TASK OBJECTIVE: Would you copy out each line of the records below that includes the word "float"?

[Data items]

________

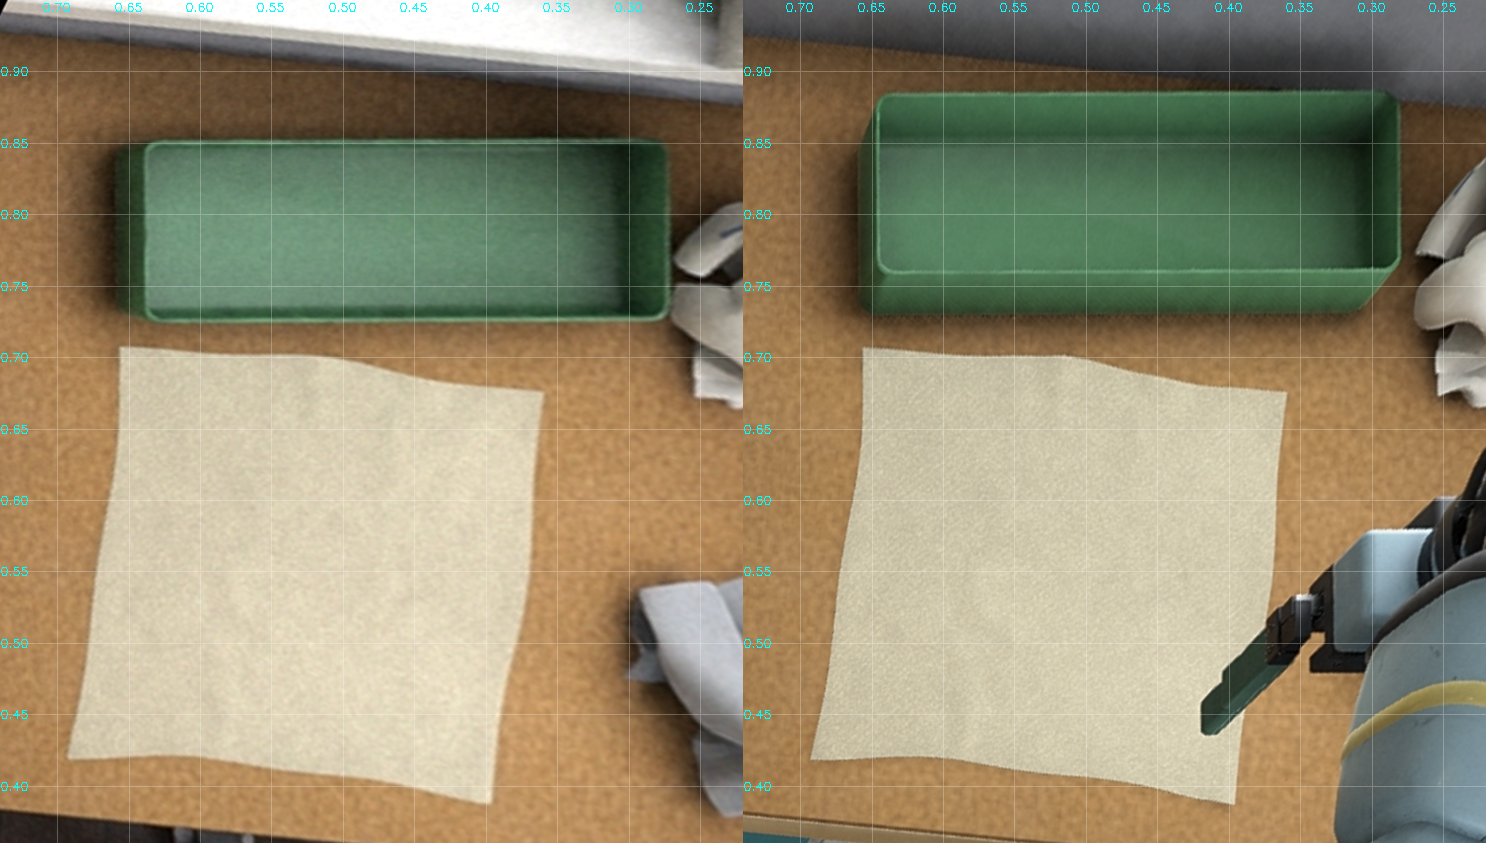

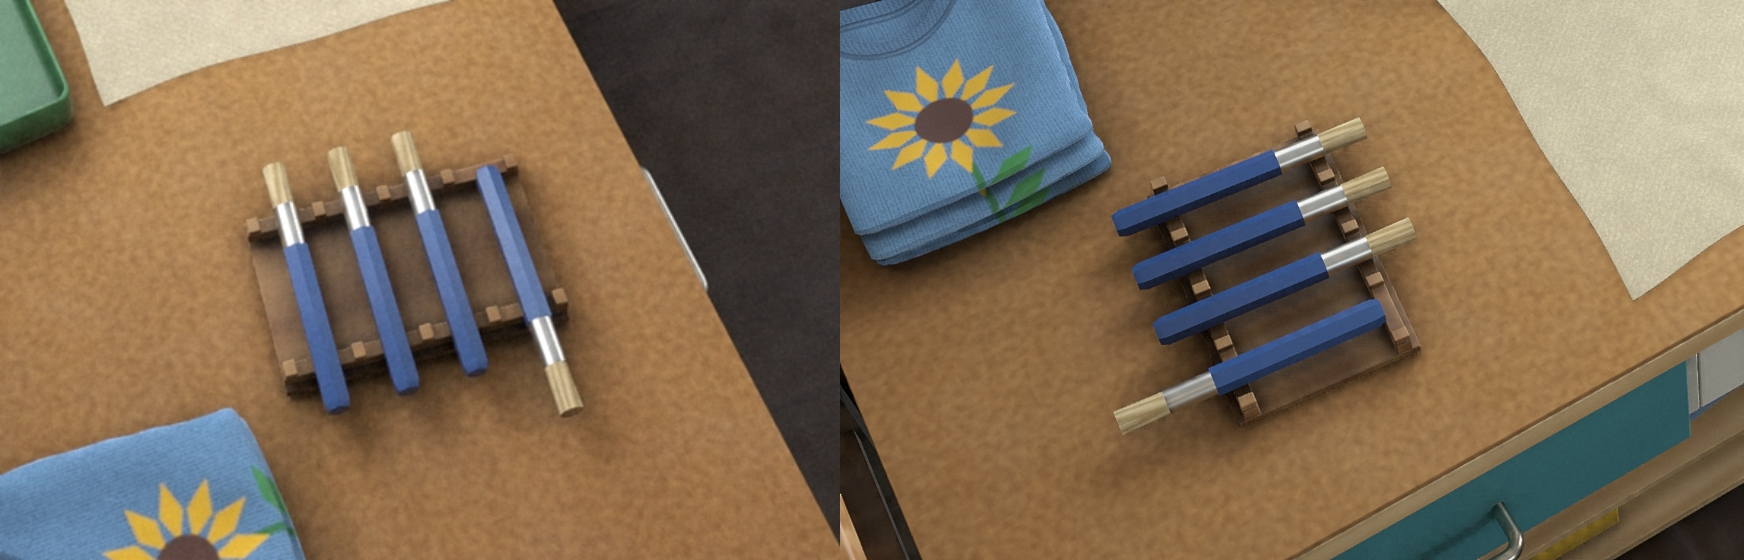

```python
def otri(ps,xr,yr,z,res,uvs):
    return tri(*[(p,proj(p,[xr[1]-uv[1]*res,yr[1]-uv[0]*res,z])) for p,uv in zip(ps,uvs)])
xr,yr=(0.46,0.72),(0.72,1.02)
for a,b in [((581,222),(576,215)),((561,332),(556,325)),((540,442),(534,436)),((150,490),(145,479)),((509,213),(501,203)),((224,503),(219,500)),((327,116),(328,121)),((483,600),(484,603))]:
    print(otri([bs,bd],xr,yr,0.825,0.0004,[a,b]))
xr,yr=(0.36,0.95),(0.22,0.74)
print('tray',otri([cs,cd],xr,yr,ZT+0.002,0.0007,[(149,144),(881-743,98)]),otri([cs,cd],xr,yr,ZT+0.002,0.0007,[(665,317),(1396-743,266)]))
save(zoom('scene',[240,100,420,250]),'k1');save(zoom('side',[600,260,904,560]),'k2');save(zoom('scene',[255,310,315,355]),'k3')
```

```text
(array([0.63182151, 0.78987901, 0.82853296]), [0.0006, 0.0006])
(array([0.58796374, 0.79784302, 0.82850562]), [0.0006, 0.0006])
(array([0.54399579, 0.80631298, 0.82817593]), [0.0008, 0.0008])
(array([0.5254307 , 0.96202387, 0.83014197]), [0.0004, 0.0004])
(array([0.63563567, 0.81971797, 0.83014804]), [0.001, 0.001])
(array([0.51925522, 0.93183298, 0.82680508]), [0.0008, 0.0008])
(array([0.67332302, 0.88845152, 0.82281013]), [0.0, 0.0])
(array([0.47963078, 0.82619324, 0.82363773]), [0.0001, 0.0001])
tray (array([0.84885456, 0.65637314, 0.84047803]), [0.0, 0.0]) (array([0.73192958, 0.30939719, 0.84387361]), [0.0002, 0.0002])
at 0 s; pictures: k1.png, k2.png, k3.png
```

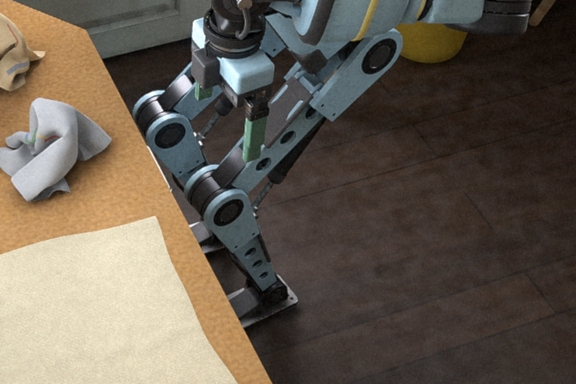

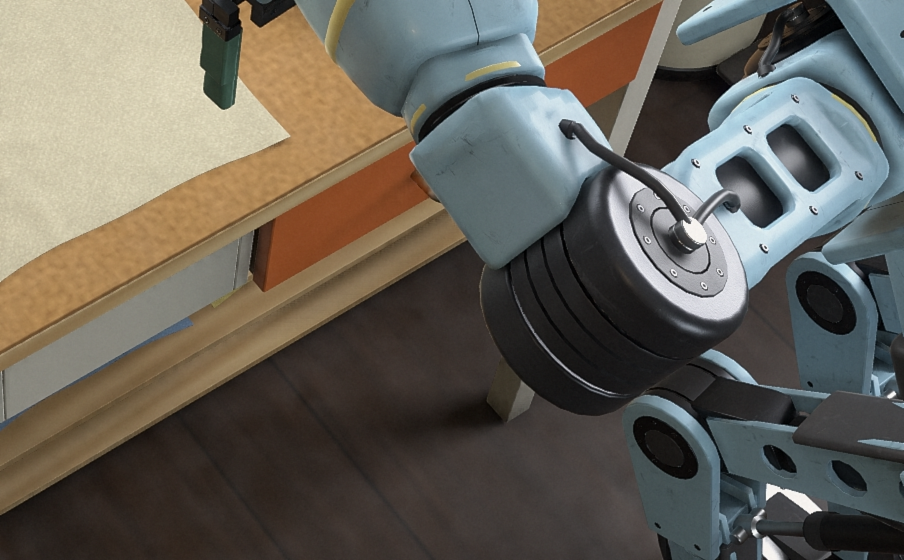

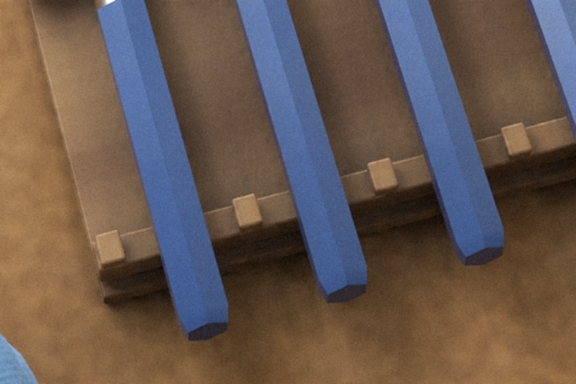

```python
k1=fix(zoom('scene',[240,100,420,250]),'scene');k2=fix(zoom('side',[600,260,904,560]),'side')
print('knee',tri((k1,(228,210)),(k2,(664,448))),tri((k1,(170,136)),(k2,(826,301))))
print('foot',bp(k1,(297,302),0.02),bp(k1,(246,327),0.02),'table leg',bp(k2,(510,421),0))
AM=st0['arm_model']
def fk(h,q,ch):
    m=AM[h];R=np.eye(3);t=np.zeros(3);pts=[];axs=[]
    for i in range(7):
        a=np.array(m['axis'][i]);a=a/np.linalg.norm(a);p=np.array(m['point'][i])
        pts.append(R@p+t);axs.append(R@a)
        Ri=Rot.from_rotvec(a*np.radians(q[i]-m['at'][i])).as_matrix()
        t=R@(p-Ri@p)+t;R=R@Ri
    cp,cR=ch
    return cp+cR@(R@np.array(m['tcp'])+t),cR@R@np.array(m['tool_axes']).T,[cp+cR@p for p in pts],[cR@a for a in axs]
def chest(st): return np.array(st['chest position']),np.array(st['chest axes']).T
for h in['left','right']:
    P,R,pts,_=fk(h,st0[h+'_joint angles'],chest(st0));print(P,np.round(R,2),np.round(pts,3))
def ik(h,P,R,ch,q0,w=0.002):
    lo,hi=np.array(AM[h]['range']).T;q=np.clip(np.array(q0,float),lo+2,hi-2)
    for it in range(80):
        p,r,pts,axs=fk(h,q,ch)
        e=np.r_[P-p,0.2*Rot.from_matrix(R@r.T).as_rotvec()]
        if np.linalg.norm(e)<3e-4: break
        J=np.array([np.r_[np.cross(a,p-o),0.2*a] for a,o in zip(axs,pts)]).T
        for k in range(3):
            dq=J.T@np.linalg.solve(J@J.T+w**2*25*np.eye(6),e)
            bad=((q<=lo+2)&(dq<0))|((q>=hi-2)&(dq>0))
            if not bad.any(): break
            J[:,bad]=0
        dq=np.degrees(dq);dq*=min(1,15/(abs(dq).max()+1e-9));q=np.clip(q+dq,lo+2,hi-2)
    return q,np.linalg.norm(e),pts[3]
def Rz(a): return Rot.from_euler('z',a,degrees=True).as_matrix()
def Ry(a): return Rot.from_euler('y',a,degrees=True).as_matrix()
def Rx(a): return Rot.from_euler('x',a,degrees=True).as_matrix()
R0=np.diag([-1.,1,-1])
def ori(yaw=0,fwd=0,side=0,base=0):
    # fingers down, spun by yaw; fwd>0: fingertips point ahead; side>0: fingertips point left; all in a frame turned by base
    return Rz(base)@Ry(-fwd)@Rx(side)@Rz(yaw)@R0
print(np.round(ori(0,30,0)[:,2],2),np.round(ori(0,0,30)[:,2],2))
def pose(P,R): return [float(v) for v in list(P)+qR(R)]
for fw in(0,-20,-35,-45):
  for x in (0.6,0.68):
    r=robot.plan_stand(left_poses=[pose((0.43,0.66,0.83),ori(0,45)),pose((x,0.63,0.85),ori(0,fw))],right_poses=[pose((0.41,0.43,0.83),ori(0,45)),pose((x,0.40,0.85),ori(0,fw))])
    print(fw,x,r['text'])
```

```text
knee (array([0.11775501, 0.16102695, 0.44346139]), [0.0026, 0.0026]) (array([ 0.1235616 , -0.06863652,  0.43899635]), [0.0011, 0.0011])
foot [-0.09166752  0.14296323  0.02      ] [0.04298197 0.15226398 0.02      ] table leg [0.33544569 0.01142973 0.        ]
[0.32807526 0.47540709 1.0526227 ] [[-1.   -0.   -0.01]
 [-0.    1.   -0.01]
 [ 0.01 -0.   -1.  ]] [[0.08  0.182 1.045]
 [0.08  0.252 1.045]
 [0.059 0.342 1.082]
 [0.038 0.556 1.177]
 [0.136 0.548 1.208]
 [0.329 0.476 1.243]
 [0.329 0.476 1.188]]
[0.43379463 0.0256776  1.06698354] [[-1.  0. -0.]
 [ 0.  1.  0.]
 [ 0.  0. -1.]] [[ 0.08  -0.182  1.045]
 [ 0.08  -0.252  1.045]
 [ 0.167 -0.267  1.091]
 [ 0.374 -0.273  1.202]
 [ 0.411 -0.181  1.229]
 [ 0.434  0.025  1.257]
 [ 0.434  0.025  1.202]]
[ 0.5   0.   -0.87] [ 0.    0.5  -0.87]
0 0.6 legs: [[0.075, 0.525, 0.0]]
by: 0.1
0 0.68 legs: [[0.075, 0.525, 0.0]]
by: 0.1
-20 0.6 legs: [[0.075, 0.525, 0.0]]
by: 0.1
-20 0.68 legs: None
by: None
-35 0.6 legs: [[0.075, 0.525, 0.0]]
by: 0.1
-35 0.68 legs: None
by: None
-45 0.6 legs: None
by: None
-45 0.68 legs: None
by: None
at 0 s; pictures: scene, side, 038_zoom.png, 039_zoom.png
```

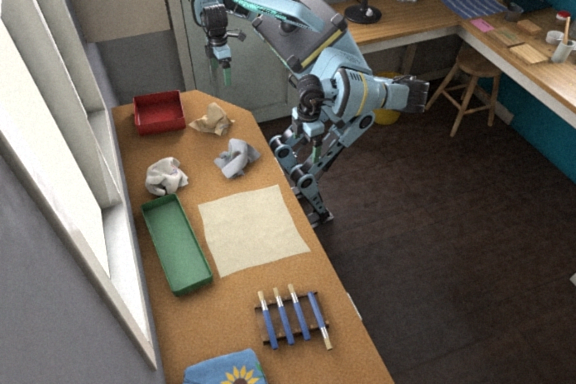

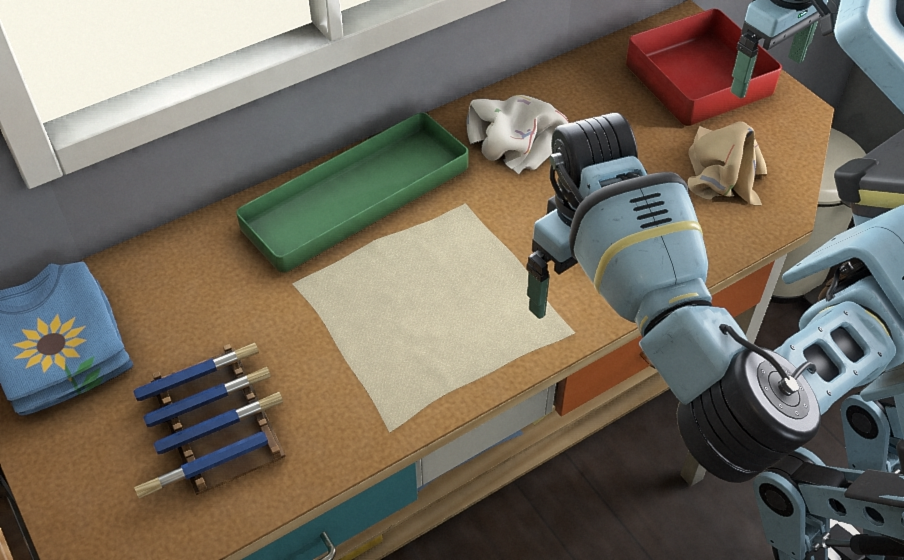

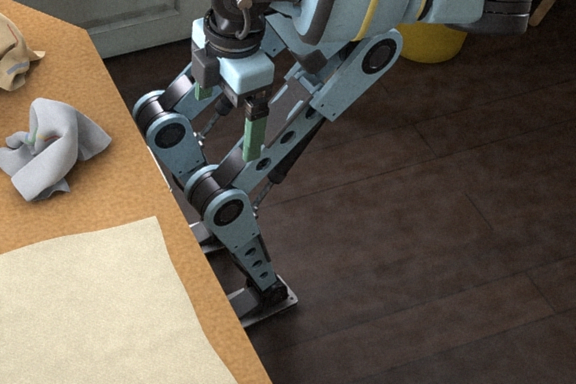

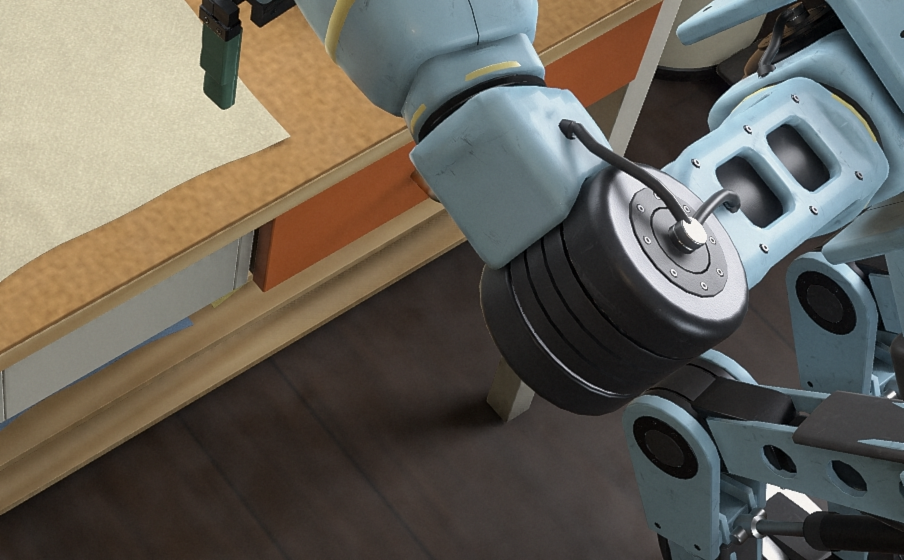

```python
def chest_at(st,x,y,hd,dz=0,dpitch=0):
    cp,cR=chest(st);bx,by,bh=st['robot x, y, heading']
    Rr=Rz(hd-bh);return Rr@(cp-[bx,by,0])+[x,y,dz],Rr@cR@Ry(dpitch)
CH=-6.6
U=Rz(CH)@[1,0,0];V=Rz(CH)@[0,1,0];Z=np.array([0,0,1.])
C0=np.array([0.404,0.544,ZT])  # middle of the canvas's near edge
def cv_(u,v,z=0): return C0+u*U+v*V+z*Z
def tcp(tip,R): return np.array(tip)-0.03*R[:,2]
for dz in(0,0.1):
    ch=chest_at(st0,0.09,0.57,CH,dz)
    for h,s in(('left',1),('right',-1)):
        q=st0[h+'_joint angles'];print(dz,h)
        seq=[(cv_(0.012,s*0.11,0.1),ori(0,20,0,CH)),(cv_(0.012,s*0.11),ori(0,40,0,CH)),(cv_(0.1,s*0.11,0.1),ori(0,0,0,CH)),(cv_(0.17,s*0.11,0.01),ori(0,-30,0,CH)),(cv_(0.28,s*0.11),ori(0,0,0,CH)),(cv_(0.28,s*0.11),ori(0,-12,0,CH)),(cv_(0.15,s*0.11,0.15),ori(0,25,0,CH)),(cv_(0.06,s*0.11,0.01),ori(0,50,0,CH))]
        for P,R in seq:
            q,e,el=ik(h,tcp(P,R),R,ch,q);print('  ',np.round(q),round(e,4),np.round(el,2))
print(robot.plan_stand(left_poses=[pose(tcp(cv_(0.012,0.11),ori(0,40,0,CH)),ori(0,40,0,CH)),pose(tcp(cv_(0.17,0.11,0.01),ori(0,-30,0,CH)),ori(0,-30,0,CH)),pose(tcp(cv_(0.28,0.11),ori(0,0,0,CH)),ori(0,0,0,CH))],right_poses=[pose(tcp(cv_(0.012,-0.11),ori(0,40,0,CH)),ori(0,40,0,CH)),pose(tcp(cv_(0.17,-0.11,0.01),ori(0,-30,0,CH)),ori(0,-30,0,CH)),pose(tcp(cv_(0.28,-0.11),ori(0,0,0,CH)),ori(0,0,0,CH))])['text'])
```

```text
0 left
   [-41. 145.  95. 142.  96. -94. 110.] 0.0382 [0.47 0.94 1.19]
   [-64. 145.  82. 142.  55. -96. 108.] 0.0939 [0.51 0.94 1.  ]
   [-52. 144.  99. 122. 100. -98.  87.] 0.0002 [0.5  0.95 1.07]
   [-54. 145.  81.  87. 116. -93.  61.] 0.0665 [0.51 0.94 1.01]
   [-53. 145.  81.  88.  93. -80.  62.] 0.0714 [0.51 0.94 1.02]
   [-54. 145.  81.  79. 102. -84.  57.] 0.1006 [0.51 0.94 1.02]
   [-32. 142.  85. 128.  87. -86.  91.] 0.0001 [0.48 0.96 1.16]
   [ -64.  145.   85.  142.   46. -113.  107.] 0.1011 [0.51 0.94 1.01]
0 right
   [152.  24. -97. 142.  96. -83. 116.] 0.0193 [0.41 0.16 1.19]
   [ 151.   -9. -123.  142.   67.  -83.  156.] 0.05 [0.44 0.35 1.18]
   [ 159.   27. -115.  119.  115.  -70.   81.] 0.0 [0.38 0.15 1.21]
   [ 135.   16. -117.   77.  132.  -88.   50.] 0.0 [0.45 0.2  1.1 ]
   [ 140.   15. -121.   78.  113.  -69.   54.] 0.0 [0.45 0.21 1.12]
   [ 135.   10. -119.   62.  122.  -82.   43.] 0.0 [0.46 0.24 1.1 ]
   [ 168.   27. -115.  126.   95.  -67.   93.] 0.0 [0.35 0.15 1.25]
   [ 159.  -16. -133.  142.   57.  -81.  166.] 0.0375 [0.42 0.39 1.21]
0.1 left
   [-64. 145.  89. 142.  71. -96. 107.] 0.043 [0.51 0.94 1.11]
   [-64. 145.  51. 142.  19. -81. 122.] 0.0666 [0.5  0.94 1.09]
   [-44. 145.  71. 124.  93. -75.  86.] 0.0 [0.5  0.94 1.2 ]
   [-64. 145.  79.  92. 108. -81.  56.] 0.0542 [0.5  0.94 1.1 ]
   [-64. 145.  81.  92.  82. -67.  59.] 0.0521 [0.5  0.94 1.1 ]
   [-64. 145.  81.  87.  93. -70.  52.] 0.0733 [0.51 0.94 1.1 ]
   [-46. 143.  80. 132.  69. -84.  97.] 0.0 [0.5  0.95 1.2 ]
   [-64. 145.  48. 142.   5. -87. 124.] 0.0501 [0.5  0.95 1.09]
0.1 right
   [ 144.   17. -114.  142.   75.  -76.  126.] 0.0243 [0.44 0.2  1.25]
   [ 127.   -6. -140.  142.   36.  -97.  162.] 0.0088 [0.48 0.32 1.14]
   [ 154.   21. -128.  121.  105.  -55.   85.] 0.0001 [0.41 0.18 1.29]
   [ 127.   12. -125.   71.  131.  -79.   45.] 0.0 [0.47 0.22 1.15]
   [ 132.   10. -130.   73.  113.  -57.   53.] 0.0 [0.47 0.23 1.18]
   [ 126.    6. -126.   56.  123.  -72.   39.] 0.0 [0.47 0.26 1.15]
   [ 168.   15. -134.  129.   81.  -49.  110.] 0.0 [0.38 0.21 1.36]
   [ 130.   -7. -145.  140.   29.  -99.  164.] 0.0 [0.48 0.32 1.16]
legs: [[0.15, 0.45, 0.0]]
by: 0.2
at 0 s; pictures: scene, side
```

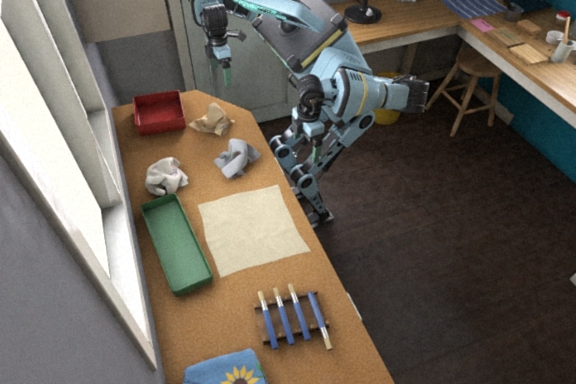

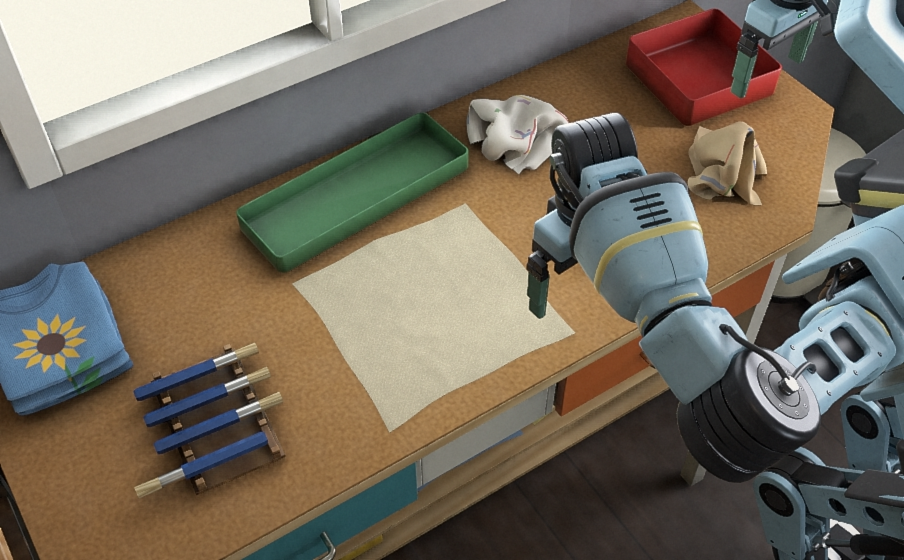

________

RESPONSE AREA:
    lo,hi=np.array(AM[h]['range']).T;q=np.clip(np.array(q0,float),lo+2,hi-2)
def pose(P,R): return [float(v) for v in list(P)+qR(R)]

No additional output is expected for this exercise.